Employees should be whistling when they go to work and when they go home again. That is the ambition at the Center for Social Indsats (Centre for Social Measures) – a municipal workplace employing 275 people on the Danish island of Lolland. And there are many reasons to whistle contently: their psychological working environment has been named the best in Denmark.
Denmark aims to reduce the number of psychologically challenged employees by 20 percent by 2020, and some workplaces have come far. One is Center for Social Indsats in Lolland municipality, where sick leave has gone from sky high to very low, and nearly all employees say they enjoy work.
The change has happened over relatively few years, and the recipe has been to actively work to create a good working environment, explains Peer Frederiksen, an outreach social worker at the Center for Social Indsats.
“It is our management’s aim to whistle both on the way to work and on the way home again. And that is nearly the way things have turned out. Our annual work satisfaction survey shows that nearly all employees are very satisfied with their work, and sick leave has fallen by 75 percent – from 9.5 percent to 2.8 percent. That is very low for this area,” says Peer Frederiksen.

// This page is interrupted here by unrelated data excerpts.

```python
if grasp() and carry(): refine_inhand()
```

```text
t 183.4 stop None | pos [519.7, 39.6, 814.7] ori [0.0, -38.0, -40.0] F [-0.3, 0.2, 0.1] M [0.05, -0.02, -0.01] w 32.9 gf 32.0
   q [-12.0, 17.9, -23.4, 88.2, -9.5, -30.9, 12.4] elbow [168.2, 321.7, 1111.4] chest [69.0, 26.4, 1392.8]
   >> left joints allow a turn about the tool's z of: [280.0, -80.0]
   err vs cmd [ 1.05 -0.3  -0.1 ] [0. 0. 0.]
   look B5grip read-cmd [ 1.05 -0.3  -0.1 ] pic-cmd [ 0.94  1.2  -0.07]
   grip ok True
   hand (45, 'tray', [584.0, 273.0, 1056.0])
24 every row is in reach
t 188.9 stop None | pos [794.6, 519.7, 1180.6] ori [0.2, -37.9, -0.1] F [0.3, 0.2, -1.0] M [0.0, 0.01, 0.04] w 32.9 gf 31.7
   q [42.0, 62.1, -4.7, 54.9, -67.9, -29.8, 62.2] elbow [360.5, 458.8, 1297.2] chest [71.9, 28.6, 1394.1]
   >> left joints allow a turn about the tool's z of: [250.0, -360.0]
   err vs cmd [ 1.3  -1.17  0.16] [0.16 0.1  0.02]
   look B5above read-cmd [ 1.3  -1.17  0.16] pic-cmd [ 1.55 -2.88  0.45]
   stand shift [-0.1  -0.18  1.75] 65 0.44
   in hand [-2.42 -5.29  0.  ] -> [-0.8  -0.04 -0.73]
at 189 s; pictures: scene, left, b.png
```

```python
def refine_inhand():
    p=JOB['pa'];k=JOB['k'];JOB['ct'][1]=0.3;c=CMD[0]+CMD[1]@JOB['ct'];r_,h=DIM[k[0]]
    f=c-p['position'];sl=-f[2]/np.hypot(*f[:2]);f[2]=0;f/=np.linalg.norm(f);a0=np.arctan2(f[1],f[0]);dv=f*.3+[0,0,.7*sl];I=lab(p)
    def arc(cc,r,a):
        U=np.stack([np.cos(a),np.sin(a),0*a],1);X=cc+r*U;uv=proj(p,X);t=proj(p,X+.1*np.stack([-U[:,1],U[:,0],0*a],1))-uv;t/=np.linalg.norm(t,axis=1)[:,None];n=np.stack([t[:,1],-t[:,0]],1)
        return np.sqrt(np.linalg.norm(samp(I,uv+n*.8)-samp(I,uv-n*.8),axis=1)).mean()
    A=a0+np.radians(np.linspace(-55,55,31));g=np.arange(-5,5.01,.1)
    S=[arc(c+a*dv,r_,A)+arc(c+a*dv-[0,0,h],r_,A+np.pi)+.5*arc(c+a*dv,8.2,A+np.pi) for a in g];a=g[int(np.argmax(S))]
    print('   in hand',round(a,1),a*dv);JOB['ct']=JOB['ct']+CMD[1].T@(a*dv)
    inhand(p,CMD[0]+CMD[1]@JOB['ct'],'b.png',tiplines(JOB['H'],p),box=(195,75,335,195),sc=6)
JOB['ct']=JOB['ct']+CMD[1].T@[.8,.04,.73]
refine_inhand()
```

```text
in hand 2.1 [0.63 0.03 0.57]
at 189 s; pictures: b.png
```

He has been present at the workplace during the entire process of creating a better working environment. It is now so good that the Danish Working Environment Council has named it Denmark’s best working environment. The Working Environment Council is a forum where large employers’ and employees’ organisations cooperate for the continued development of better working environments in Denmark.
The Working Environment Council awarded Center for Social Indsats the 2015 working environment prize in the category psychological working environment. The Center was praised for working to promote trust, respect, decency, involvement and acknowledgement.
Using the slogan ‘freedom to take responsibility’ the Center for Social Indsats gives employees a large say over how their work is adapted so that it works in the best possible way for each individual team. Individual needs are also very much looked after. The judges also noted that the relationship between employees and management is very open and honest, and that the management is very open to new ideas as well as good and critical feedback.
That is something Peer Frederiksen recognises.
“Nobody will go to the management in vain, and if someone needs a bit of backup they get it. We have a very open management team, and always know where our leader is during the day and how to get hold of him.”
Peer Frederiksen believes the positive development started in 2007, when the Center got a new leader.
“The working environment at the time was not very good. Many employees felt left to their own devices, and this led to absenteeism and low morale. Today our motto is ‘leave no-one behind’, and this permeates everything we do. No-one is left to their own devices, we all look after each other, and if someone is down it is quickly dealt with.”
Center for Social Indsats is an umbrella organisation for a range of municipal units with different tasks and skills in different areas: the municipal centre for drug abuse, a women’s crisis centre, a centre of social psychiatry, a centre for neuro-pedagogy and several meeting places and living quarters. A total of 275 employees are working across different workplaces.
Earlier each unit was its own ‘island’ where employees might have felt very isolated, remembers Peer Frederiksen. Now he sees how employees enjoy a much bigger community. It has become natural to give colleagues a helping hand and to work across different units.
Another important change is that gossip has been banned.
“If you have something to tell a colleague, it is all out in the open so that any issue can be solved,” says Peer Frederiksen.
The Center for Social Indsats enjoys close cooperation with the working environment organisation – which includes an annual workplace assessment. There is strong focus on allowing each individual employee the chance to learn and develop. Peer Frederiksen feels the management is very open to his requests for skills development.
“They work continuously to improve our skills, because the workplace wants us to develop and to learn how to do things in new ways. Even though we run a tight budget, I still have not been told no when I have requested going on a course. This has a great positive effect on my work satisfaction.”